スポーツ漫画に登場する悪役キャラは、そのインパクトの強さや卑劣さで読者の印象に残る。勝つためなら手段を選ばない彼らは、「正々堂々」や「スポーツマンシップ」といった言葉とは無縁の存在だ。そのため、主人公たちは試合中にはげしく心を乱されてしまう。
しかしそんなヒールキャラの登場によって、物語が大いに盛り上がることがあるのも確かである。そこで今回は、反則上等で試合に臨むヒールなキャラを紹介していこう。
■卑劣すぎて逆にスゴい…?『黒子のバスケ』花宮真
藤巻忠俊氏の『黒子のバスケ』(集英社)にはヒールキャラが多数存在するが、あえて反則を狙ってやるのは花宮真だろう。花宮は「無冠の五将」と呼ばれる天才のひとりで、「キセキの世代」が在籍していない霧崎第一高校の選手として登場した。
花宮は審判に見えないよう相手の足を踏んだり肘打ちを入れたりして、対戦相手を確実に負傷させる。しかも基本的にチームメイトに指示を出して攻撃をするため、自分の手は汚さないという卑劣ぶりだ。
そんなチームなので、対戦すると決まって負傷者が出てしまうあり得ない展開になっているようだ。主人公の黒子テツヤが所属する誠凛高校の木吉鉄平も、かつて花宮に膝を負傷させられ、しばらくバスケができなくなってしまった。
花宮は反則を楽しむかのようにプレーしているキャラなので、かなりの外道といえるだろう。しかも、あの仏のような性格の黒子を本気で怒らせていたので、ある意味スゴい……。

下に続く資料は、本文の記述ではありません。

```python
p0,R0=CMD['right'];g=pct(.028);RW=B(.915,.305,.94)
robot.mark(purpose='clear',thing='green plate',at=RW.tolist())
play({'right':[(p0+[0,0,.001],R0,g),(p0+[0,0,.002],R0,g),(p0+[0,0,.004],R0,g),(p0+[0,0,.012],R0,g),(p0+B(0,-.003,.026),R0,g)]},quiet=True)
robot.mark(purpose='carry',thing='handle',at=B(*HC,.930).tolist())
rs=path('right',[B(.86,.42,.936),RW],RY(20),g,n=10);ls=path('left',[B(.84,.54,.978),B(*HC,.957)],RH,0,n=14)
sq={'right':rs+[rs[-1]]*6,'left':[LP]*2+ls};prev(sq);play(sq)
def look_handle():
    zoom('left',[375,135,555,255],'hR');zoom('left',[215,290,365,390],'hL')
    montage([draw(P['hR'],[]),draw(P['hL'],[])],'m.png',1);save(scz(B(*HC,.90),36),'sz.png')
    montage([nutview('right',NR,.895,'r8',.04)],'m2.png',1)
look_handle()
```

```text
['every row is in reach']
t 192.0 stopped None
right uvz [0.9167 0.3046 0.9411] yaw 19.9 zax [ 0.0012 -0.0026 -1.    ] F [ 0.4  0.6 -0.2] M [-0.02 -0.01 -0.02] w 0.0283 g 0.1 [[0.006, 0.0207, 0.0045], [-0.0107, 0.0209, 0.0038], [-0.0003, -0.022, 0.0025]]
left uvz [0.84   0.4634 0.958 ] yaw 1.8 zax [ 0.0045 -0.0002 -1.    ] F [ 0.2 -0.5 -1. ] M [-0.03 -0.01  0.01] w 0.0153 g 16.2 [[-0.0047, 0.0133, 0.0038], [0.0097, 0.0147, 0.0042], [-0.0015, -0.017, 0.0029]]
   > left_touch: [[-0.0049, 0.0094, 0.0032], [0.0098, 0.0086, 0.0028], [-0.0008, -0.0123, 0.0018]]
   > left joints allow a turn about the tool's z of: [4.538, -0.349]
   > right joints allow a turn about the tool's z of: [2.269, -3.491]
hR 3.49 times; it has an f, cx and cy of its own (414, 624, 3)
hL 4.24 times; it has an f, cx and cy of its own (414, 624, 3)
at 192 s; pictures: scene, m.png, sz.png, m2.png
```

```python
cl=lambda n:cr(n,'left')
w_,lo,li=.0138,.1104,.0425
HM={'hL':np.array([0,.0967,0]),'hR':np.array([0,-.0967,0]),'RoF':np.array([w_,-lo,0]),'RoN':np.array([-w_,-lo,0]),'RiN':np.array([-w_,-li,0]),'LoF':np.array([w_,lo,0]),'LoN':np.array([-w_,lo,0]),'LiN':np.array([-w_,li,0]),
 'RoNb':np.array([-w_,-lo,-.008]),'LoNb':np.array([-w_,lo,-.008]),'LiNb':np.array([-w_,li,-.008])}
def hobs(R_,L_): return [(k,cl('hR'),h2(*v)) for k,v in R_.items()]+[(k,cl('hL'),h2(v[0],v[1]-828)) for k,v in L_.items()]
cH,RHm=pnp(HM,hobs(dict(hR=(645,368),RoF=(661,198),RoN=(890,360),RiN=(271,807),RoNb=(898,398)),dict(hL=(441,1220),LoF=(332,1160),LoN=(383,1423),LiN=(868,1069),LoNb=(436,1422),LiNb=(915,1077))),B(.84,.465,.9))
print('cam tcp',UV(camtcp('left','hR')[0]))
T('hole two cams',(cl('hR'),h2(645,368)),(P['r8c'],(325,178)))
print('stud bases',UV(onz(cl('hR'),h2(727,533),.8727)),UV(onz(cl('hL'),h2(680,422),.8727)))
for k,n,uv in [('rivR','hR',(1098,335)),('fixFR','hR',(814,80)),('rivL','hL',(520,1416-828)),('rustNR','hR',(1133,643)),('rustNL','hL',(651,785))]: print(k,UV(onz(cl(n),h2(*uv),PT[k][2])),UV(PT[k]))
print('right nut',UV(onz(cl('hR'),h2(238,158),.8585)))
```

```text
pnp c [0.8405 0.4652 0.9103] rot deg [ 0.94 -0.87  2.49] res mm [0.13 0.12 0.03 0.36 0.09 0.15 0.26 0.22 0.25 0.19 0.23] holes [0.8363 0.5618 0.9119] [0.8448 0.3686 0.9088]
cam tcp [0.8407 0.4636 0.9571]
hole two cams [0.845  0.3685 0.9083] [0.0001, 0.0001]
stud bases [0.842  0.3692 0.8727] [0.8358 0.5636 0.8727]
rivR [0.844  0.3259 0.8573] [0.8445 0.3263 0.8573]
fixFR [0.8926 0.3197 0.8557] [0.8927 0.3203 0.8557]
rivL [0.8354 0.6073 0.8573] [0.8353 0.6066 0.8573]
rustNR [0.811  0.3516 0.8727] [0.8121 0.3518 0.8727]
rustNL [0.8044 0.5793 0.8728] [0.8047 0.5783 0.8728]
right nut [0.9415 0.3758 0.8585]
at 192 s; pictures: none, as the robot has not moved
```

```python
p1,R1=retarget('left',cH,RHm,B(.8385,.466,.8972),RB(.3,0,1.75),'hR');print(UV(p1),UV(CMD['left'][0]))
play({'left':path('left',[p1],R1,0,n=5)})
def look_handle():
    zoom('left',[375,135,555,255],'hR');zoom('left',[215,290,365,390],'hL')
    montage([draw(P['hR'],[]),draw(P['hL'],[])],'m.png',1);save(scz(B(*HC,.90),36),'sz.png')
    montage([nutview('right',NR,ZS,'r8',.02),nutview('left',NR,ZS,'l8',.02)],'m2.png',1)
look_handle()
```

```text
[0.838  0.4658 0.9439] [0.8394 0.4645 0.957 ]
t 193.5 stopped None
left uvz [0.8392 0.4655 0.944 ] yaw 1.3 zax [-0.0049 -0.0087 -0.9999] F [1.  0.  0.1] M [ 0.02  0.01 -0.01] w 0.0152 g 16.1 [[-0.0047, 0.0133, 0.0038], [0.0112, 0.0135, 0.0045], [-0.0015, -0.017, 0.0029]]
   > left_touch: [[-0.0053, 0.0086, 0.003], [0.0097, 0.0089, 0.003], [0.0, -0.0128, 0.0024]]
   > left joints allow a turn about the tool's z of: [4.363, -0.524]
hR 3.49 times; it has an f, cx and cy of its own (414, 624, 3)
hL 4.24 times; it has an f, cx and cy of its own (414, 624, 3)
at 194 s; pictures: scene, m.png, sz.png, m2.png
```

普通にプレーをしても技術力が高いのに、あえて反則を選んでいるところからも性格が悪いことがうかがえる。そして、反則プレーで勝てなくても何度も同じ行為を繰り返しているので、改心をする気もないのだろう。
ここまでラフプレーに固執しているキャラは珍しく、プレー以外では手を出したりしないところからも花宮なりの美学があるのかもしれない。とはいえ、まったく共感はできない……。
■野性的なサッカーが特徴!『キャプテン翼』日向小次郎
次は高橋陽一氏による『キャプテン翼』(集英社)の日向小次郎を紹介したい。日向といえば大空翼と肩を並べるエースで、野性的なサッカーをするのが特徴だろう。
彼はかなり荒々しい性格なのだが、その背景には家庭が貧しく、なんとしてもサッカーで食っていく覚悟があるからだ。苦労人であるがゆえの異様なハングリー精神の持ち主で、作中でもかなりキャラ立ちしている存在である。
日向が試合中に見せるラフプレーは相手にわざとボールをぶつけるというもの。キーパーの顔面にボールを当てて戦意喪失させたり、相手の腹部を狙ったりと、かなり難易度高めの技を披露している。
それでも翼が所属する南葛SCには勝つことができなかったので、噛ませ犬感は拭えなかった。そもそも、これが小学生の試合なのも驚きなのだが……。
しかし、翼たちとの試合を通して自分のやり方が間違っていたと気付いた日向は、そこから急成長を遂げて世界で活躍する選手にもなれた。才能があり何より根はまっすぐな努力家でもあるので、ただのヒールで終わらなくて本当に良かったと思う。